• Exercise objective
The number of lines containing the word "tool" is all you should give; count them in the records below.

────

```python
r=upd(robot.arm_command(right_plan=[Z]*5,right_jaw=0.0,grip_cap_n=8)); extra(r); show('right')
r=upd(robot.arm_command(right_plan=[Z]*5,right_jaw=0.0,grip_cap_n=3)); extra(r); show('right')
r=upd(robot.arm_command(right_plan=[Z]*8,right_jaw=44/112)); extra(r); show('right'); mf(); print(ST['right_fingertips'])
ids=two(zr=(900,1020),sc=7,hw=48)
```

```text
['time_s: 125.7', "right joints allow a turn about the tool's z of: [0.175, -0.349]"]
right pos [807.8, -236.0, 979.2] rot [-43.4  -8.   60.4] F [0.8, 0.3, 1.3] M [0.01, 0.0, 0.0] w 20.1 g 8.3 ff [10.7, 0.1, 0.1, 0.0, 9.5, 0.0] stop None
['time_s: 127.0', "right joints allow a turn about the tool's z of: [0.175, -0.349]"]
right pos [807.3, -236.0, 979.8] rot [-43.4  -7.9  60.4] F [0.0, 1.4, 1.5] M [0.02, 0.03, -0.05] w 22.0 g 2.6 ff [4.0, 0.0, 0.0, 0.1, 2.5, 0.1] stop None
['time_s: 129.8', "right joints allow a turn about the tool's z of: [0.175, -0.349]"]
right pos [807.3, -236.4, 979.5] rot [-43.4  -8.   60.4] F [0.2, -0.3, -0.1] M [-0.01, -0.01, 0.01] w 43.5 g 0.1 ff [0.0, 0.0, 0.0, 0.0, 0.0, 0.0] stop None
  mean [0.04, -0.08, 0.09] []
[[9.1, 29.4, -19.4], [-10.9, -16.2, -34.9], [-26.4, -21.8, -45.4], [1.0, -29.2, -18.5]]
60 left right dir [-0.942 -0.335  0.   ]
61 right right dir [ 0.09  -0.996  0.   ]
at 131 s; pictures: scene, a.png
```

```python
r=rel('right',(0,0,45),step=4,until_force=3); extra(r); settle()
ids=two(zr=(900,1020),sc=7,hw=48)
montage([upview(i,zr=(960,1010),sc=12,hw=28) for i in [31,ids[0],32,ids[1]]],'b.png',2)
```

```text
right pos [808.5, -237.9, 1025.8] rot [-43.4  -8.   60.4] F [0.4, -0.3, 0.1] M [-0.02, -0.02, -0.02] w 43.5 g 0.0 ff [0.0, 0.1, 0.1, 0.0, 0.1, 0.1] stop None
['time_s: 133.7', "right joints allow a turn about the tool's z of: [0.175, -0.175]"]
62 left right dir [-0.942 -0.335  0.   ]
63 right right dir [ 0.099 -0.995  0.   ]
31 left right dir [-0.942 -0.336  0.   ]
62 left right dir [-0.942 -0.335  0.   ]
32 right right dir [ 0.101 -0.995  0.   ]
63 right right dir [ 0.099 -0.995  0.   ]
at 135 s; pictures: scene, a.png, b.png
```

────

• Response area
4